Facebook

Nun ist zu lesen, dass Arbeitnehmer gekündigt werden, weil sie ihr Kollegen und / oder Vorgesetzten und / oder ihren Arbeitgeber bei Facebook kritisieren und / oder beleidigen.

Seltsam:

Wir scheinen so sehr im „virtuellen Zeitalter“ angekommen zu sein, dass Meinungen Menschen nur noch über das Internet erreichen – nicht mehr in einem unmittelbaren Gespräch.

Und ebenfalls scheint es so zu sein, dass Menschen sich als so hilflos empfinden, dass sie ihr Unwerturteil und ihre Wut, ihre Agressionen dem Internet anvertrauen – anstatt das Problem zu erkennen, und es in einem Dialog einer Lösung zuzuführen.

Natürlich ist es falsch, Menschen und Organisationen zu beschimpfen und mit Recht ist dies strafbar; mit Recht hat Fehlverhalten auch Konsequenzen.

Aber:

Es ist doch bemerkenswert, dass wir in einem Alltag angekommen zu sein scheinen, in dem es nichts aussergewöhnliches ist, dass Menschen nicht (mehr) dazu in der Lage sind, mit Stressoren angemessen umzugehen.

Leider wird in diesen „Skandal“-Fällen gerade nicht berichtet, was für ein Umgang(ston) am Arbeitsplatz herrscht, wie Arbeitgeber und Kollegen miteinander umgehen.
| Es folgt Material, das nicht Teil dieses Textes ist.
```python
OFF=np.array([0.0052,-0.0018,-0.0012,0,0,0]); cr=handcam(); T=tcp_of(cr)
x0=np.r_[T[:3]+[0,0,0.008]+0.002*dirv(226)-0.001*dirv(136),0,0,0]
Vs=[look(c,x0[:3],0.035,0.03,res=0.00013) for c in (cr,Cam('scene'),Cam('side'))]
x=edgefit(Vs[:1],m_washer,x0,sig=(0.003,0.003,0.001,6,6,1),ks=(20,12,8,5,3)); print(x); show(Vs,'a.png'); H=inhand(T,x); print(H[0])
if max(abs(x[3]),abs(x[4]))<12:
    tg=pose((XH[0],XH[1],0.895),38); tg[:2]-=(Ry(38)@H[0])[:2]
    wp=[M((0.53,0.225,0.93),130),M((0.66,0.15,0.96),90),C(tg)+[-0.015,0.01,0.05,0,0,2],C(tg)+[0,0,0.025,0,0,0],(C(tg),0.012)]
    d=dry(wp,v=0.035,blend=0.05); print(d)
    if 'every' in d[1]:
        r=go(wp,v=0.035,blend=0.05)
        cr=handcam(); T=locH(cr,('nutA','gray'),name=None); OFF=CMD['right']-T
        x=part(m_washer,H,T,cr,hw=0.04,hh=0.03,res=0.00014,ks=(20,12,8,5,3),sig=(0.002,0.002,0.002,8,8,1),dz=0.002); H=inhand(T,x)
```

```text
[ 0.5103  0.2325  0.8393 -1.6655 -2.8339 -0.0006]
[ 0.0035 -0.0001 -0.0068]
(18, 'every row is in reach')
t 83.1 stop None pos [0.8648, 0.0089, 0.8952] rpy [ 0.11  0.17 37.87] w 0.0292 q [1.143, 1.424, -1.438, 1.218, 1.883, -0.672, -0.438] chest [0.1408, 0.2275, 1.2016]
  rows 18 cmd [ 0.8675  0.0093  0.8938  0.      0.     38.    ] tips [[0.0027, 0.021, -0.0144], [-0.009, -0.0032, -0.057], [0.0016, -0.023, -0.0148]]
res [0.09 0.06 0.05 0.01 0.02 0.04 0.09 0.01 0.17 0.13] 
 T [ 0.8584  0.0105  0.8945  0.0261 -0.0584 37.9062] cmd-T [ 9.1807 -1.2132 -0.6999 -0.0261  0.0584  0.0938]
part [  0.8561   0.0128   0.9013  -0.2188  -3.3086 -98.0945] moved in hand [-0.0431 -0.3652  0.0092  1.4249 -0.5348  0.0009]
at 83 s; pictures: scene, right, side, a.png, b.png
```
Weil jedoch der Druck im Arbeitsleben zunimmt, steht zu befürchten, dass man dort wird einen Zusammenhang herstellen können.

Natürlich ist dies keine Rechtfertigung – wie auch?

Das eigentlich Erschreckende ist jedoch, dass der Schrecken eine Herkunft hat, und diese Herkunft ufert aus.